Willie se burla de ella, por supuesto, pero también aguanta sus bromas. Una vez Lori hizo con primor un letrero engomado y se lo pegó en el parachoques trasero del coche. Decía: PAREZCO MUY MACHO, PERO USO CALZONES DE MUJER. Willie manejó durante un par de semanas con el letrero, sin entender por qué tantos hombres le hacían señales desde otros coches. Considerando que vivimos en el lugar del mundo donde posiblemente hay más homosexuales per cápita, no era de extrañar. Cuando descubrió el letrero casi le da una apoplejía.
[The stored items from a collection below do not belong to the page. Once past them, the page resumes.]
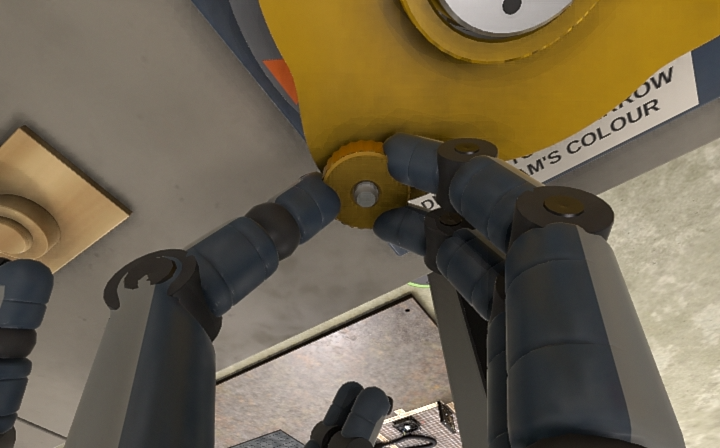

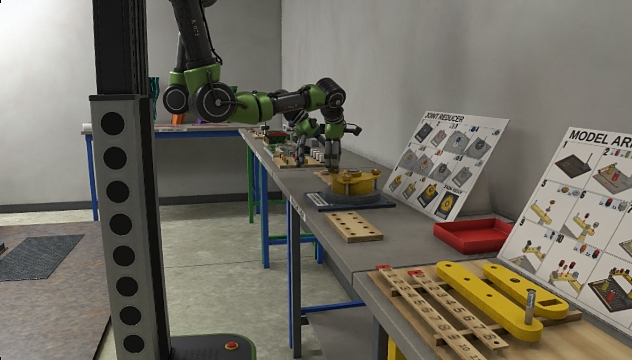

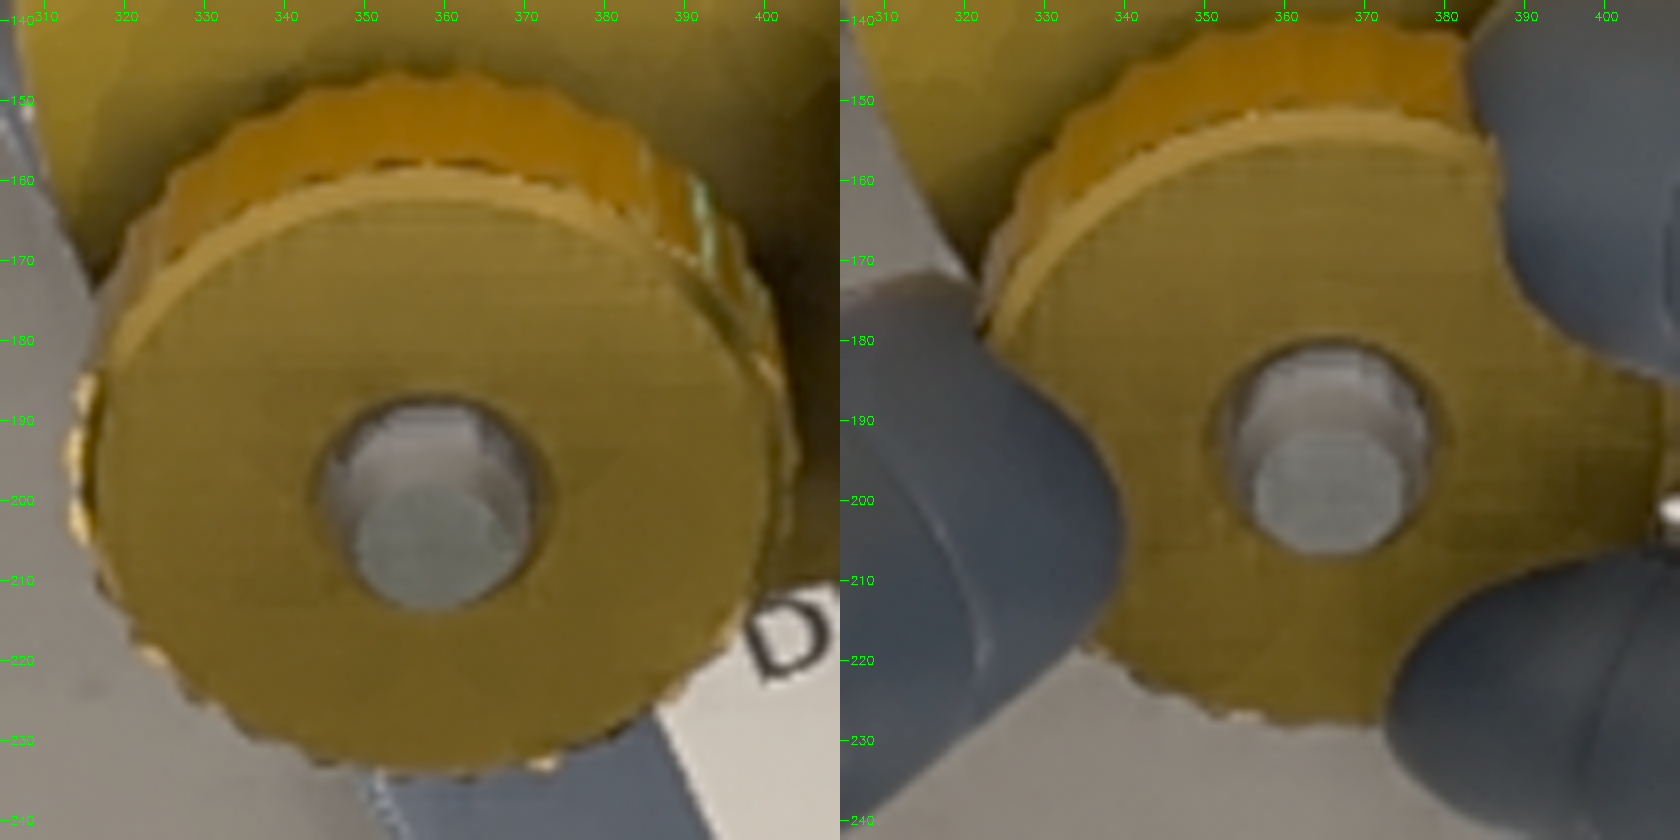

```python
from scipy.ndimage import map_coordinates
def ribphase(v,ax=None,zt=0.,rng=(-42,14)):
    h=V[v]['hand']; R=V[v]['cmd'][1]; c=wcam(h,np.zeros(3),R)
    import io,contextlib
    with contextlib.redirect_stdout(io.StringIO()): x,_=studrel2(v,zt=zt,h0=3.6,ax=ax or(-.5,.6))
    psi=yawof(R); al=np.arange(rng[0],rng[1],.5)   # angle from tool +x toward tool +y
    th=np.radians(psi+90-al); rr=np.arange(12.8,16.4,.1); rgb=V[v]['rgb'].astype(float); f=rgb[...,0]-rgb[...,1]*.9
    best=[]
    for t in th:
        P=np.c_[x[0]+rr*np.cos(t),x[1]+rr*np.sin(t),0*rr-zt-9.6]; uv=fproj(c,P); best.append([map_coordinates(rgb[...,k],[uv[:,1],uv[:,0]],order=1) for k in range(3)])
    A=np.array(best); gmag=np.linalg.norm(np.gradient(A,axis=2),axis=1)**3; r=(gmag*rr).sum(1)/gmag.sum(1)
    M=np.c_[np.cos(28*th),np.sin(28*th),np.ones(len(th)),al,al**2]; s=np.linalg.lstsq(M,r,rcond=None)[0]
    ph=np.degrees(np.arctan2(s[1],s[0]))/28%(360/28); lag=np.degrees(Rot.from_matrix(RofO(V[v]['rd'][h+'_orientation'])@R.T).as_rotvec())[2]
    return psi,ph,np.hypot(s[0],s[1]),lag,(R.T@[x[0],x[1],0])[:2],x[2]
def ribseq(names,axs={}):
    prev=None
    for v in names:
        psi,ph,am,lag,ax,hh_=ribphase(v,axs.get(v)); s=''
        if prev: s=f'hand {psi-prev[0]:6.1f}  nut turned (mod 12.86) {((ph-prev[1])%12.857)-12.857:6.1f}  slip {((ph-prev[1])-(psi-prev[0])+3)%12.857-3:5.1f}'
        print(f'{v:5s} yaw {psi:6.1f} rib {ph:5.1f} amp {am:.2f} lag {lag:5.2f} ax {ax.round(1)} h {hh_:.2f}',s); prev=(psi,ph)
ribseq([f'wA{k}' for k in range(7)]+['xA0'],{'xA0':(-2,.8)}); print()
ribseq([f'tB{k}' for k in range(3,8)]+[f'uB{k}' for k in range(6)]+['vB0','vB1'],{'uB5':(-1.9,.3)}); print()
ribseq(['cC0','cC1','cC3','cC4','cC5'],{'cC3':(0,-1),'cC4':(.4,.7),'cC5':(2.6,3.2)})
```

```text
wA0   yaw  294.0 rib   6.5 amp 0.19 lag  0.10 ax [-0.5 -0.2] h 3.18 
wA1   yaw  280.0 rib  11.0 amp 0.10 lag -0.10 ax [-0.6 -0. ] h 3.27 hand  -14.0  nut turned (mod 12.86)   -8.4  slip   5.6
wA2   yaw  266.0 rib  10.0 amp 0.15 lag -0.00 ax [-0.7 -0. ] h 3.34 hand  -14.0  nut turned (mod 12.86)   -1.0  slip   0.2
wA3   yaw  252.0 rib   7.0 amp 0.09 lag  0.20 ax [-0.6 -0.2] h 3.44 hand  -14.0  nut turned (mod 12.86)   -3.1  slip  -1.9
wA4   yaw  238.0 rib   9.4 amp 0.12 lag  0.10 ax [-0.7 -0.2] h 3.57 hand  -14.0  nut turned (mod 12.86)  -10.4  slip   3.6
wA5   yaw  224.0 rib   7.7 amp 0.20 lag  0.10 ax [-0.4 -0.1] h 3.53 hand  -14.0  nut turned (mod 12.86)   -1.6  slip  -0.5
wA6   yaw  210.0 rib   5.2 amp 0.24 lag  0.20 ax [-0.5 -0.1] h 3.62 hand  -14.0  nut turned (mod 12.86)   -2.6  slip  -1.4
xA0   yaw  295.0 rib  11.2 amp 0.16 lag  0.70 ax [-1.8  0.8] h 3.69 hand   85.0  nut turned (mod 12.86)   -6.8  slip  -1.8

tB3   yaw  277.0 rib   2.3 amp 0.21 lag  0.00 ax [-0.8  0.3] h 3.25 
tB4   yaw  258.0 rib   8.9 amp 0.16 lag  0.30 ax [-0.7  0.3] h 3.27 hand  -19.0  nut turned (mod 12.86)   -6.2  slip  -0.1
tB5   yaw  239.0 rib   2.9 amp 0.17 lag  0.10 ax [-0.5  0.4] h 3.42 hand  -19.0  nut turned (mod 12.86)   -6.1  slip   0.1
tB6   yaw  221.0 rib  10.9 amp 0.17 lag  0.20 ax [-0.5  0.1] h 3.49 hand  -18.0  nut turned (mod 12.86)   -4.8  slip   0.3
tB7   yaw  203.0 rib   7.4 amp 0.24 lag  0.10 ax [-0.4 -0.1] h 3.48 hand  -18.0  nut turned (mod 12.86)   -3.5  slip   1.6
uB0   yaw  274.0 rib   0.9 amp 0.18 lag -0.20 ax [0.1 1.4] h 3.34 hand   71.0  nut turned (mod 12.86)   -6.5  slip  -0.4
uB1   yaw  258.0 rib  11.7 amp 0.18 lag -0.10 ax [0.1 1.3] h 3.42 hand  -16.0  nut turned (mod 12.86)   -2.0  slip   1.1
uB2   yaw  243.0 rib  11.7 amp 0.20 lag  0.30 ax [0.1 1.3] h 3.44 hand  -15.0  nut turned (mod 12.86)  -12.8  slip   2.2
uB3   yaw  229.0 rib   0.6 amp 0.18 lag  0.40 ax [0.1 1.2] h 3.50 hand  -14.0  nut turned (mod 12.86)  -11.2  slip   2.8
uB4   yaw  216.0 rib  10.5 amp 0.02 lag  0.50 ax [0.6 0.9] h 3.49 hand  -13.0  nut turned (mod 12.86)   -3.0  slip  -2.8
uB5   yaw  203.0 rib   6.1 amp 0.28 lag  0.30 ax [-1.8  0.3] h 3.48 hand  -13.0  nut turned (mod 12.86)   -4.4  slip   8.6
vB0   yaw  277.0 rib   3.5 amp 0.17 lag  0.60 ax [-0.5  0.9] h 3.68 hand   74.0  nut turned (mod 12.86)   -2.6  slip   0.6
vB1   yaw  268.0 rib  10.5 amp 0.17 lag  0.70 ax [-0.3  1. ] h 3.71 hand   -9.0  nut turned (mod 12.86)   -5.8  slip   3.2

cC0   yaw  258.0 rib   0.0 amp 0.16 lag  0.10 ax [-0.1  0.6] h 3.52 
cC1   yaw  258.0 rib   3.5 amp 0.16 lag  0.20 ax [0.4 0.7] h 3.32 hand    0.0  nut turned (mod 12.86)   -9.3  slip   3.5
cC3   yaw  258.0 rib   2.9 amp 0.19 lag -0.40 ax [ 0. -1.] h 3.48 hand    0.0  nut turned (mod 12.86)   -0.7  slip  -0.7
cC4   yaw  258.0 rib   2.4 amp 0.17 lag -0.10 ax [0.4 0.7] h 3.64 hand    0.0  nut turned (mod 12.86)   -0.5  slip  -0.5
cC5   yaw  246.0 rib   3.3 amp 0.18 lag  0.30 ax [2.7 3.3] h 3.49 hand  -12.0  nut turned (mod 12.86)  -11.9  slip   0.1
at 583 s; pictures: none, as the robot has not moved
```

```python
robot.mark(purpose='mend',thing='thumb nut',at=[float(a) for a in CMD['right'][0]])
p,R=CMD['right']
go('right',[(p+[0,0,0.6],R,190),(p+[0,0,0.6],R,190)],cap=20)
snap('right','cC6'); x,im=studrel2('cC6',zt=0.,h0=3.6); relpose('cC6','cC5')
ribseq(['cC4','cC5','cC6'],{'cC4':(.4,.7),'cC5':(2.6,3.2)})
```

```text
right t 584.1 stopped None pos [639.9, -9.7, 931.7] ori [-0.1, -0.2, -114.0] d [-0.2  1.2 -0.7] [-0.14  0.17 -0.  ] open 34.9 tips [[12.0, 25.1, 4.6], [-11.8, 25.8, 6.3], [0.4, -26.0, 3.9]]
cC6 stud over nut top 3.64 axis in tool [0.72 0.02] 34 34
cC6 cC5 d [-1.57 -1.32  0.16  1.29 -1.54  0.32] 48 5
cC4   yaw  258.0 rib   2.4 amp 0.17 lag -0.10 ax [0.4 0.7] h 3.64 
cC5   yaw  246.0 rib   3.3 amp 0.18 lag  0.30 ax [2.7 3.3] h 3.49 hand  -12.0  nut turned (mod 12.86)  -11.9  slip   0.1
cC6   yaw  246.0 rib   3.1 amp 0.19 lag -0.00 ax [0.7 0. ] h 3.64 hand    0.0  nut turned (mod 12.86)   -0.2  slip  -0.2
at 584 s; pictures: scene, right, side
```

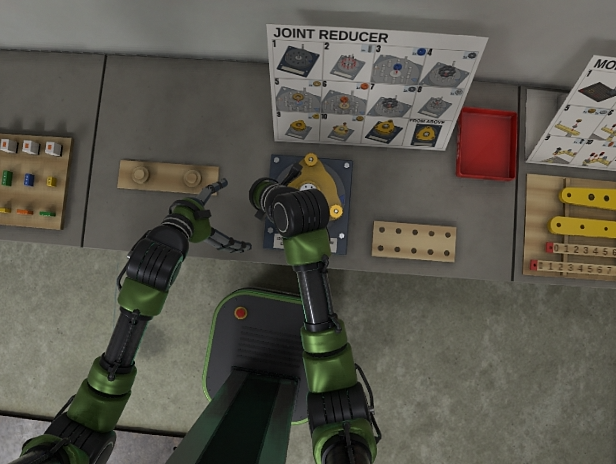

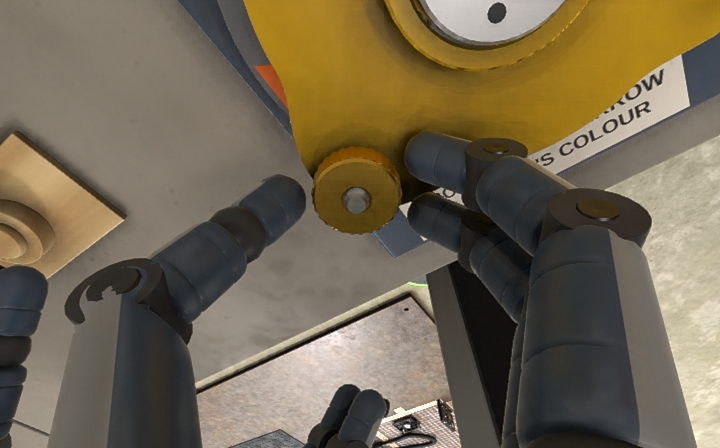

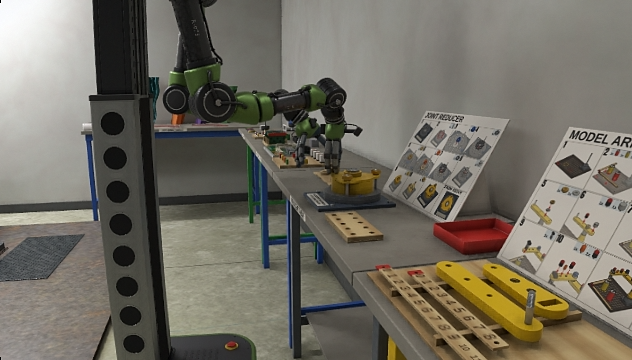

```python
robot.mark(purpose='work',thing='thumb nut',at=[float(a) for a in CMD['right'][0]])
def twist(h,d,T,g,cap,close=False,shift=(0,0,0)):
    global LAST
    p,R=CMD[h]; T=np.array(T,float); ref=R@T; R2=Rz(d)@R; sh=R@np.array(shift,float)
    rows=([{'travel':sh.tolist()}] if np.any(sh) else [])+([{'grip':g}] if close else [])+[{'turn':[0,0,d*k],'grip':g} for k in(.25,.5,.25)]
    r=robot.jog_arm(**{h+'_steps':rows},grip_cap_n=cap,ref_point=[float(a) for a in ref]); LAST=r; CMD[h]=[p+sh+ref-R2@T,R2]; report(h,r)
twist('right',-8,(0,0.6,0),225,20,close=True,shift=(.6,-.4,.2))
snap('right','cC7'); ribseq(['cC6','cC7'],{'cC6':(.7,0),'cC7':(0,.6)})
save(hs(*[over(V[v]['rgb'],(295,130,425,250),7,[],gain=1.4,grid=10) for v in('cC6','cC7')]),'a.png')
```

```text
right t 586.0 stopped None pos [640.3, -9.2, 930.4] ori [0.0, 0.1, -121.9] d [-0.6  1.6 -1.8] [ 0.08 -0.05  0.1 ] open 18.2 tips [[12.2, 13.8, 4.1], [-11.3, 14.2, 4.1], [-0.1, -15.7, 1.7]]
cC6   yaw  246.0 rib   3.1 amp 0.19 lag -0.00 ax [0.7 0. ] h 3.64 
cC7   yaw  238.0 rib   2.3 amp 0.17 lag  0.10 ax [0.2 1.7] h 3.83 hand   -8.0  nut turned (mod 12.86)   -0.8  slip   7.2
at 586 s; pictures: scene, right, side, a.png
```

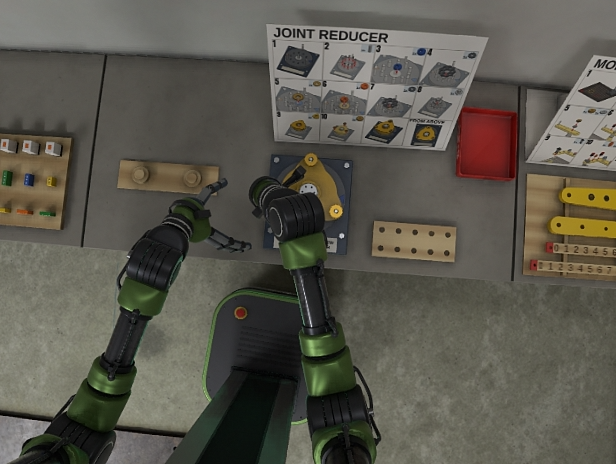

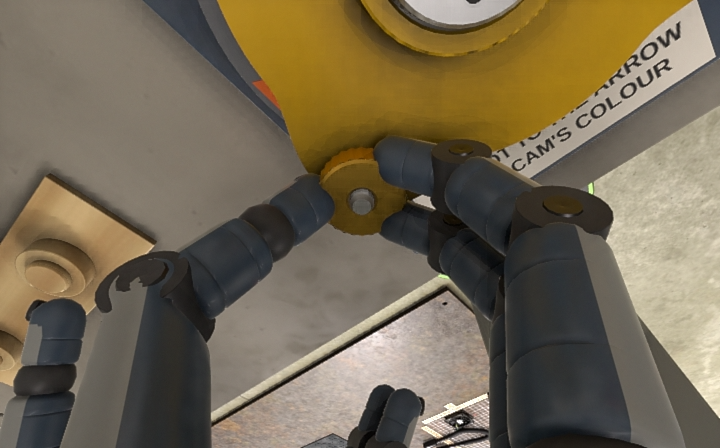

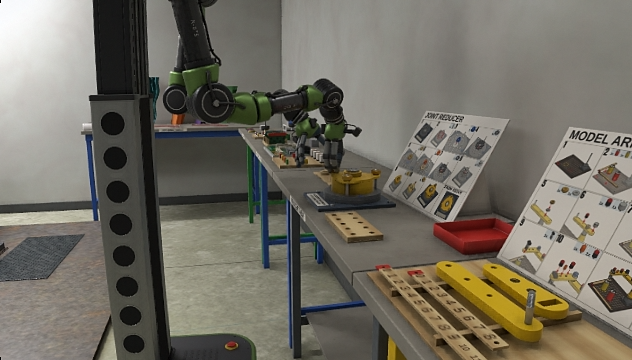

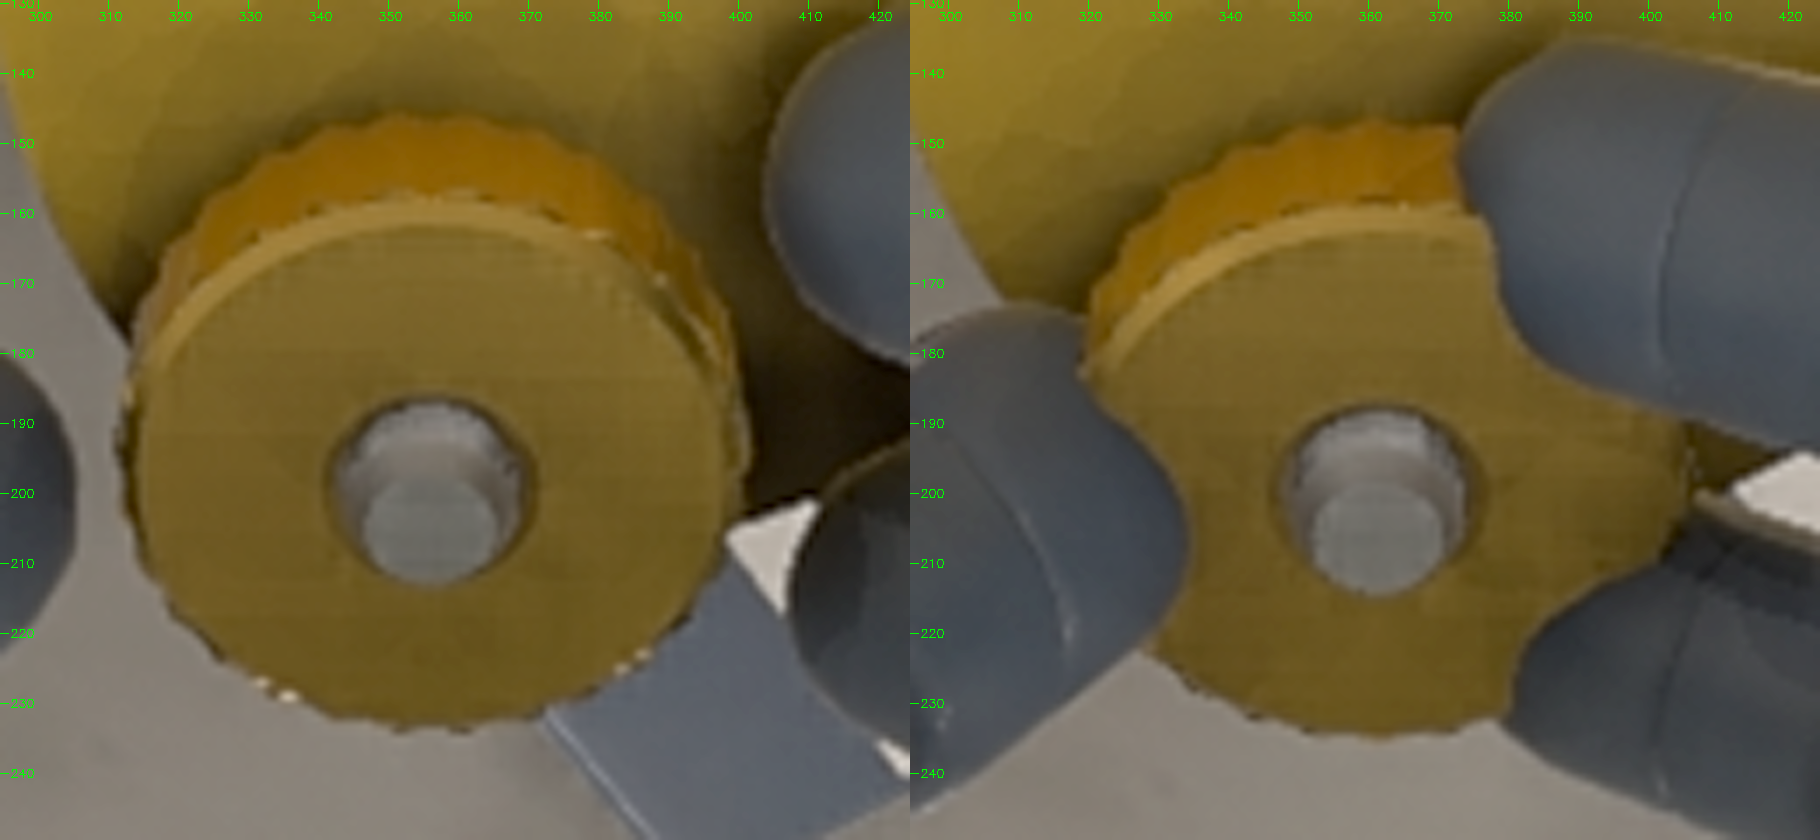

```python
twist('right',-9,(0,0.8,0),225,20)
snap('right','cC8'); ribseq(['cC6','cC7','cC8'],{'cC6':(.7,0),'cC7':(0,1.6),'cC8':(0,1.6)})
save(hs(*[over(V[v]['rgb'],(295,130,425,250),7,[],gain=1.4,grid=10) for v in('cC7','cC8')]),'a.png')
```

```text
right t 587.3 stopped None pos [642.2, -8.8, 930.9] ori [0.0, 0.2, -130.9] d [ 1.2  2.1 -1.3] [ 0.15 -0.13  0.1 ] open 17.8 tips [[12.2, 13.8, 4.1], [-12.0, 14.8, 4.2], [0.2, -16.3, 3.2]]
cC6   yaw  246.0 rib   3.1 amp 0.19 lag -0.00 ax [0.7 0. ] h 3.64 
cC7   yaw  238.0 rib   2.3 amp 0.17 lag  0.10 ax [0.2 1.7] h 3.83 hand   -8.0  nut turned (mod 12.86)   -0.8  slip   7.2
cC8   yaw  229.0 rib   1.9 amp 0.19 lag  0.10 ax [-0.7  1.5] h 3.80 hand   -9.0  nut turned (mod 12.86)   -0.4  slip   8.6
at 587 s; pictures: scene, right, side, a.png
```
De vez en cuando la alarma del burdel se dispara sola, sin provocación alguna, lo que suele producir inconvenientes, como aquella vez en que Willie llegó a tiempo para oír el ruido atronador de la alarma y entró rápidamente por la cocina —en el piso de abajo— para apagarla. Era por la tarde, en invierno, y estaba más o menos oscuro. En ese momento descendió por la escalera un policía, que había entrado a patadas por la puerta principal, con lentes de sol y una pistola en la mano, y lo conminó a grito pelado a poner las manos en alto. «Calma, hombre, soy el dueño», trató de explicarle mi marido, pero el otro le ordenó que se callara. Era joven e inexperto, se puso nervioso y siguió aullando y pidiendo refuerzos por su teléfono, mientras el caballero de pelo blanco, con la cara aplastada contra la pared, hervía de rabia. El incidente se disolvió sin consecuencias cuando llegaron otros agentes armados como para un combate y, después de cachear a Willie, atendieron a sus razones. Esto causó una interminable retahíla de maldiciones de Willie y verdaderos ataques de risa de Lori, aunque se hubiera reído menos si la víctima hubiera sido ella. Una semana más tarde estábamos todos trabajando y empezaron a llegar algunos amigos de Lori, que también son muy amigos nuestros. Me pareció un poco raro, pero estaba en el teléfono con un periodista de Grecia y me limité a saludarlos de lejos con un gesto. Terminé de hablar justamente cuando entraba un agente de policía, alto, joven, rubio y muy guapo, con lentes de sol y pistola al cinto, que pidió hablar con el señor Gordon. Lori llamó a Willie y él bajó desde el segundo piso dispuesto a decirle a ese uniformado que si lo seguían jorobando iba a meterle juicio al Departamento de Policía. Los amigos se instalaron en la escalera a observar el espectáculo.

El guapo agente de policía enarboló un atado de papeles y le dijo a Willie que se sentara porque tenía que llenar unos formularios. De malas pulgas, mi marido obedeció. Entonces oímos una música árabe y el hombre empezó a danzar como una enorme odalisca y a quitarse la gorra primero, las botas después, enseguida la pistola, la chaqueta y los pantalones, ante el horror absoluto de Willie, que retrocedió, rojo como cangrejo cocido, seguro de que estaba ante un enfermo mental escapado de un sanatorio. Las carcajadas del público, que observaba desde la escalera, le dieron la clave de que se trataba de un actor contratado por Lori, pero para entonces el bailarín no tenía encima más que los lentes de sol y una mínima tanga que no cubría del todo sus partes íntimas.

Considerando que trabajamos en el mismo local, manejamos el bufete de Willie, la fundación y mi oficina entre todos, nos vemos casi a diario, vamos juntos de vacaciones a los confines del planeta y vivimos en un radio de seis cuadras, es sorprendente que nos llevemos tan bien. Milagro, diría yo. Terapia, diría Nico.